Lubrication, massage oil, condoms. Khalid was a true sensualist. Nothing was hurried when he was involved. The pleasure was all that mattered. He gained his pleasure from the pleasure of the woman he touched. Or helped to touch.

Kia’s lips parted beneath Chase’s. Her breath, softly scented with a hint of the beer she had drunk earlier, and the clean soft taste of the woman herself. They parted slowly. He watched her lashes drift over her eyes and his lips caressed hers. He didn’t take her kiss. He wanted to take nothing from her. He wanted to give to her. He wanted her lost in the pleasure, giving herself to it until nothing existed but the touch, the need, and the hunger for release.

Kia assured herself that was all it would be for. Just the pleasure. She wasn’t going to allow herself to care for anyone again. She had made that promise to herself two years before, and she wouldn’t break it now.

But she needed this touch. Chase’s touch. His lips brushing against hers. She was certain that when Khalid touched her, she would be wild and wanton then as well.

She had never been wild and wanton, though she had often wondered what it would be like. She was going to find out tonight. Now. She had dressed for it. She had longed for it.

“Okay?” Chase’s voice was darker now, deeper.

Kia opened her eyes to see that the light green of his eyes had darkened. There was a stain of red against his dark cheekbones and his lips were sensually fuller than before.

Lust suffused his expression.
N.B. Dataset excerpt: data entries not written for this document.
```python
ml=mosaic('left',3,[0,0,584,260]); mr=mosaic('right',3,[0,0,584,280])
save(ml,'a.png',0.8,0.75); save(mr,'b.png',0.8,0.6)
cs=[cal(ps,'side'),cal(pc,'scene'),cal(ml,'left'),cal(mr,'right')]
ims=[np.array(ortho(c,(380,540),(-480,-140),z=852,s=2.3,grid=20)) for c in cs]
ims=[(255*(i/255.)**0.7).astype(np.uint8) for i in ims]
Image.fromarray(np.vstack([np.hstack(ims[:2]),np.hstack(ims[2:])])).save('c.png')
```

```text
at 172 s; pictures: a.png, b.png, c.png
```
For a second, just the barest second, , she wished there was more than lust in his eyes, before she pushed the thought away. She had no right to want more, to need more.

She obviously had no concept of how to choose friends or lovers. Chase was safe, and if he wanted Khalid there, then she trusted his choice.
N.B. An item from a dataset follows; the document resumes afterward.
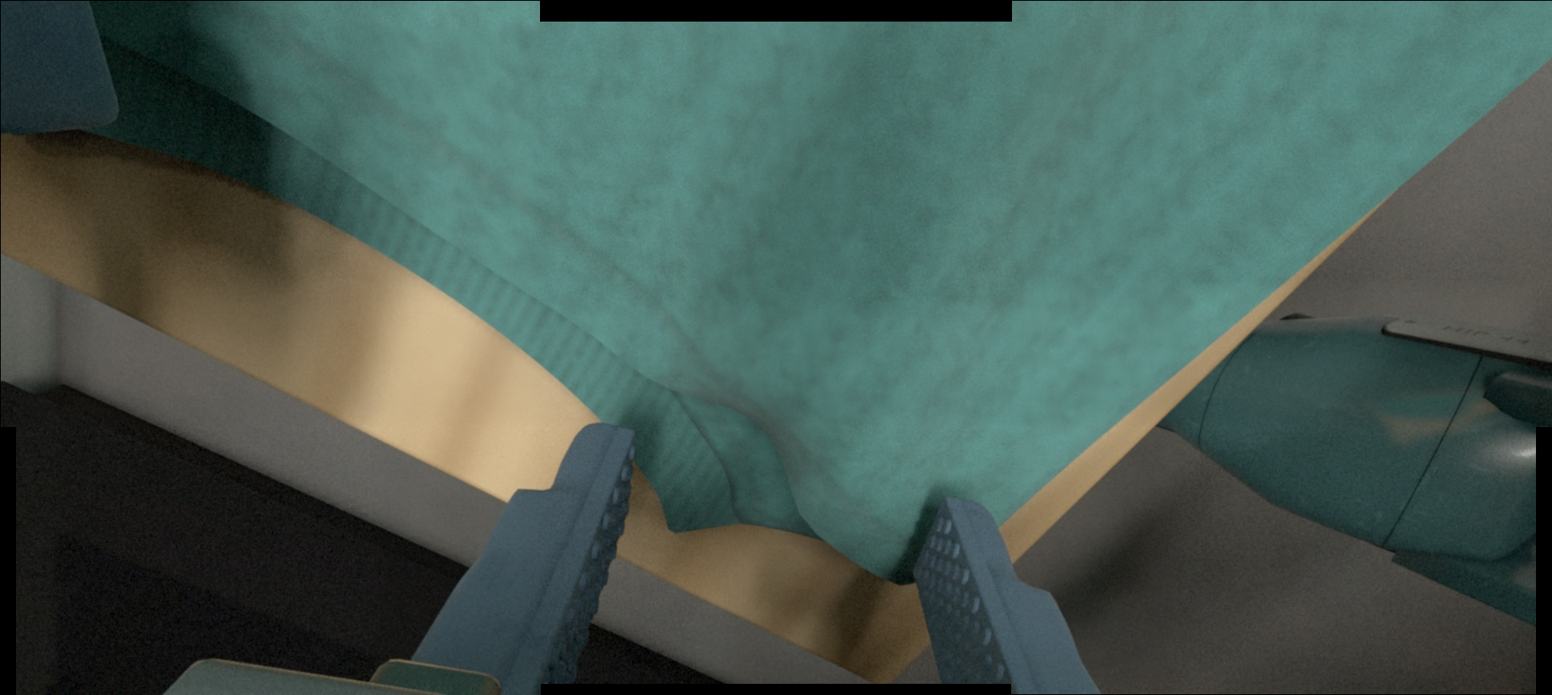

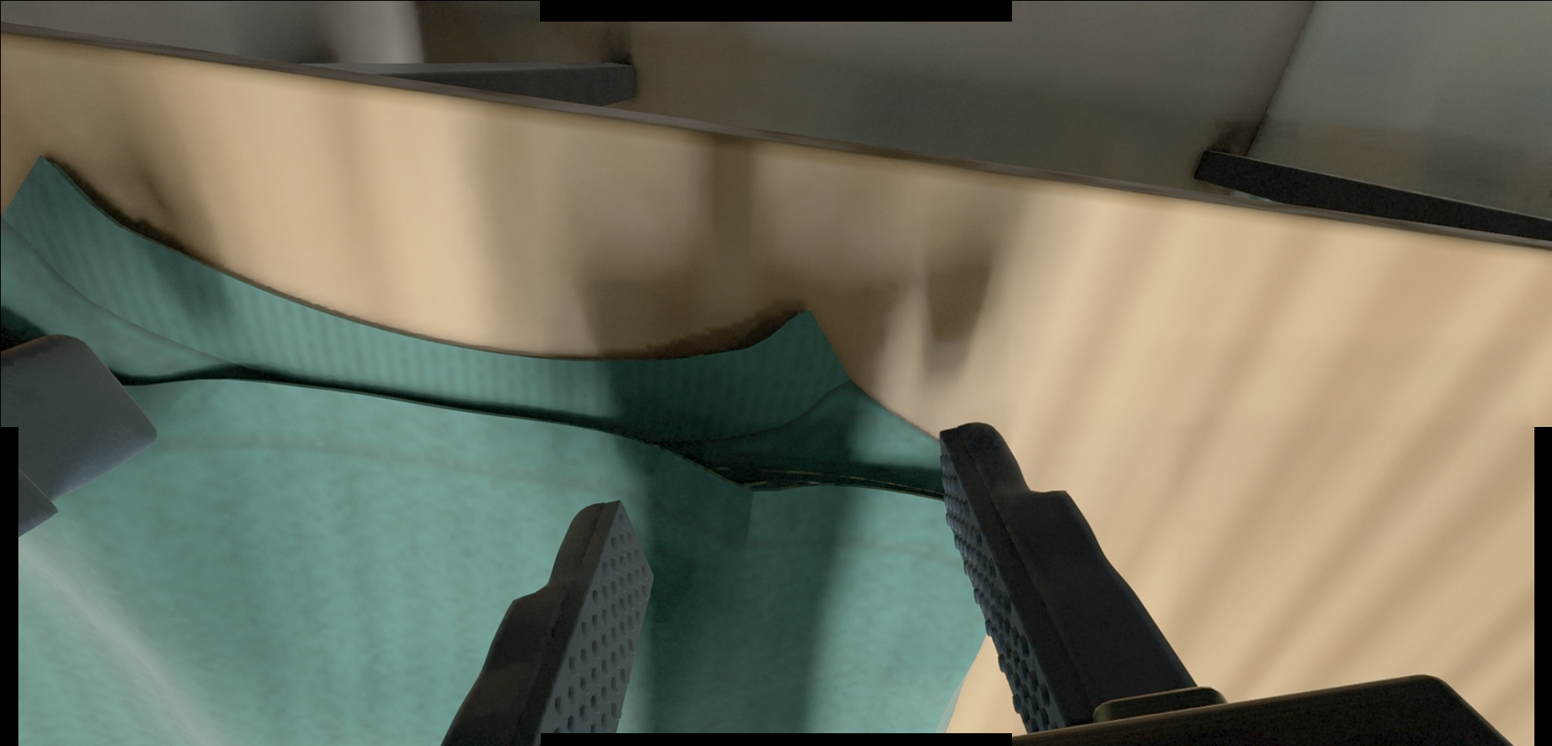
Chase hadn’t lied to her. He had kept his promises to her, he had made certain Drew never struck her again, and she knew it was by his hand that her divorce had come so easily.

As she felt his lips nipping at hers, watched his eyes as his hands stroked her bare back and her arm, she let herself become immersed in the sensations. His calloused palms stroking her, his strong lips taking small, greedy kisses from her.

Her arms twined around his neck. She turned to him, needing more, aching for it. A deeper kiss, a longer kiss. She wanted to feel him taking her lips, controlling her passion as she had no idea how to control it.

As though he knew, sensed what she needed, his lips did just that. His tongue delved in to tangle with hers, and his hands tightened on her.

A moan whispered past her lips as she shuddered at the sensations.

This was all she needed. Just the pleasure.